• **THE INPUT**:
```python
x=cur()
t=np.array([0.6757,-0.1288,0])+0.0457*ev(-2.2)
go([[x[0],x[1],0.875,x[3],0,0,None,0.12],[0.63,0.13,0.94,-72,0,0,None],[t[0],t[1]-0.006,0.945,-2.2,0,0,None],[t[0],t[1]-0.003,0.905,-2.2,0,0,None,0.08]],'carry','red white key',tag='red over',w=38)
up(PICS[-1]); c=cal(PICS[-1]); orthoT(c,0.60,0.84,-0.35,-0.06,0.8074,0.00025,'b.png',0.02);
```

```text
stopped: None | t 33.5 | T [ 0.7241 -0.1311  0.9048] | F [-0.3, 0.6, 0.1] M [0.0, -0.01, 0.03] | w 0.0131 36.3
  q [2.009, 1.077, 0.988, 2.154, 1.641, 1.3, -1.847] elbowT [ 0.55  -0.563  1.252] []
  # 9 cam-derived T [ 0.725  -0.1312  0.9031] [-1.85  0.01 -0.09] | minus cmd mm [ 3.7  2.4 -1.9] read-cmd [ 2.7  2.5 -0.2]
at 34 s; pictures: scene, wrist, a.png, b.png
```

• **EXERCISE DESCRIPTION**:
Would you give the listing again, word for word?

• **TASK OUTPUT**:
```python
x=cur()
t=np.array([0.6757,-0.1288,0])+0.0457*ev(-2.2)
go([[x[0],x[1],0.875,x[3],0,0,None,0.12],[0.63,0.13,0.94,-72,0,0,None],[t[0],t[1]-0.006,0.945,-2.2,0,0,None],[t[0],t[1]-0.003,0.905,-2.2,0,0,None,0.08]],'carry','red white key',tag='red over',w=38)
up(PICS[-1]); c=cal(PICS[-1]); orthoT(c,0.60,0.84,-0.35,-0.06,0.8074,0.00025,'b.png',0.02);
```

```text
stopped: None | t 33.5 | T [ 0.7241 -0.1311  0.9048] | F [-0.3, 0.6, 0.1] M [0.0, -0.01, 0.03] | w 0.0131 36.3
  q [2.009, 1.077, 0.988, 2.154, 1.641, 1.3, -1.847] elbowT [ 0.55  -0.563  1.252] []
  # 9 cam-derived T [ 0.725  -0.1312  0.9031] [-1.85  0.01 -0.09] | minus cmd mm [ 3.7  2.4 -1.9] read-cmd [ 2.7  2.5 -0.2]
at 34 s; pictures: scene, wrist, a.png, b.png
```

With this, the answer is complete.